August 2, 2008 at 4:19 pm
Megan
Dear Mr. Smooth,
Would you say that you especially like blogger-girls who do weightlifting? Because that is me! I’ve known we were meant to be together ever since I started watching your videos compulsively and playing them all night long so I can hear you in my dreams. Since you would definitely like me best if you knew I existed, please let me in when I find your apartment and knock on your door. It’ll be great, and those other girls aren’t nice like me. I’m not leaving.
Your soulmate,
Megan
August 2, 2008 at 4:22 pm
Jeremy Young
I can’t say I exactly share Megan’s feelings, but Eric, this is an awesome find.
August 2, 2008 at 4:24 pm
Megan
Also, did you see that the other love of my life, California Senator Darrell Steinberg, saved a kid from drowning? He never answers my letters either.
August 2, 2008 at 4:32 pm
Michael Elliott
Megan — I have a feeling it’s the weightlifting that will win him over.
August 2, 2008 at 4:38 pm
Megan
Well, playing Ultimate didn’t work.
August 2, 2008 at 4:51 pm
LizardBreath
Ooo. He is curiously compelling. There’s something about a man who can express a complex and often misunderstood point and make it sound simple…

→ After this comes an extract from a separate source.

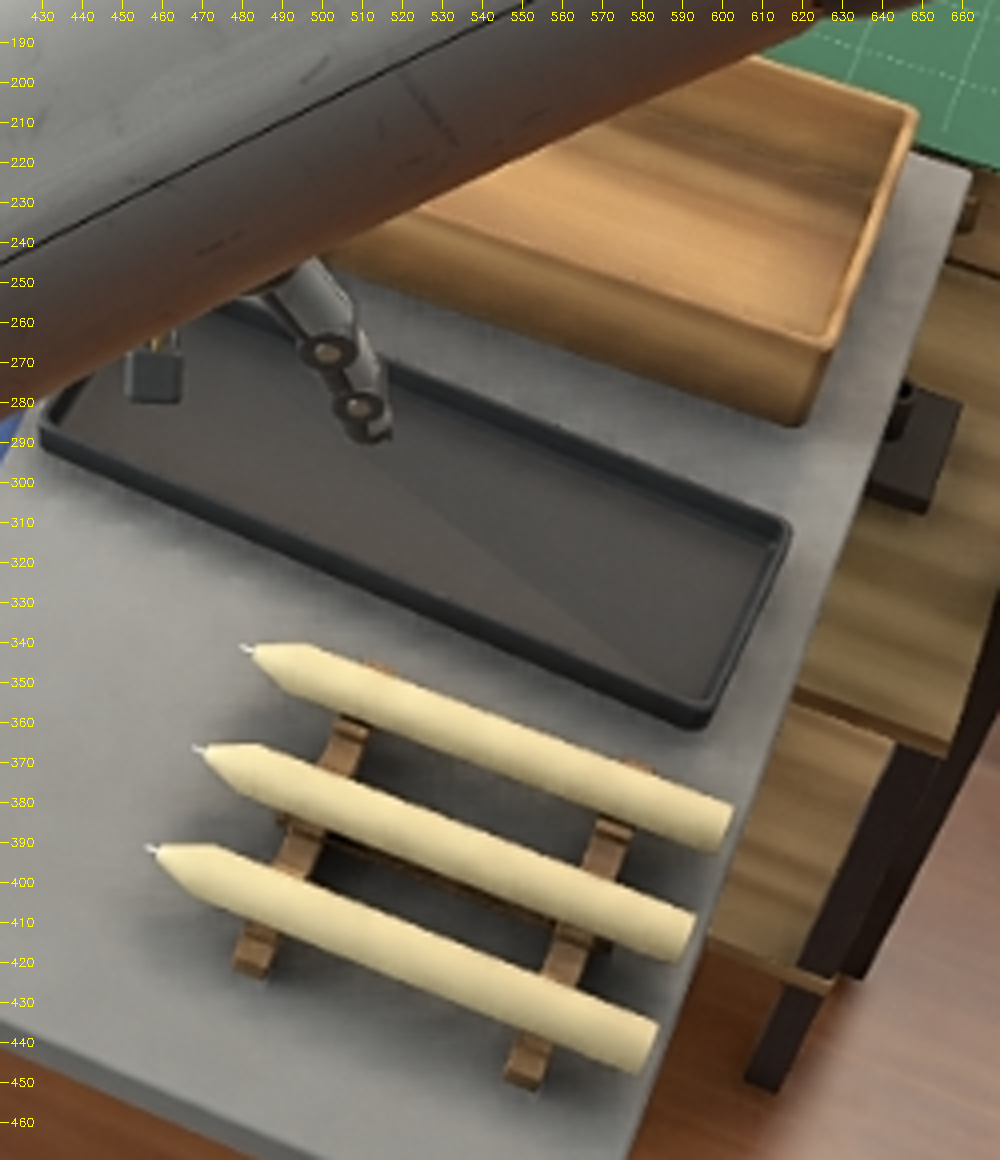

On the other hand, I’m not in the market. Which is good, because fighting Megan for him is probably not a good idea.
August 2, 2008 at 5:06 pm
eric
Eric, this is an awesome find
Thanks, but really, all I did was read postbourgie. You should, too.
August 3, 2008 at 6:50 pm
G.D.
Megan,
Jay is a funny, smart dude; as such, all of my female friends prattle on and on about their crushes on the guy.
August 3, 2008 at 10:34 pm
Megan
*sighing* He’s too far away for me to make a serious bid. This is why life is unfair.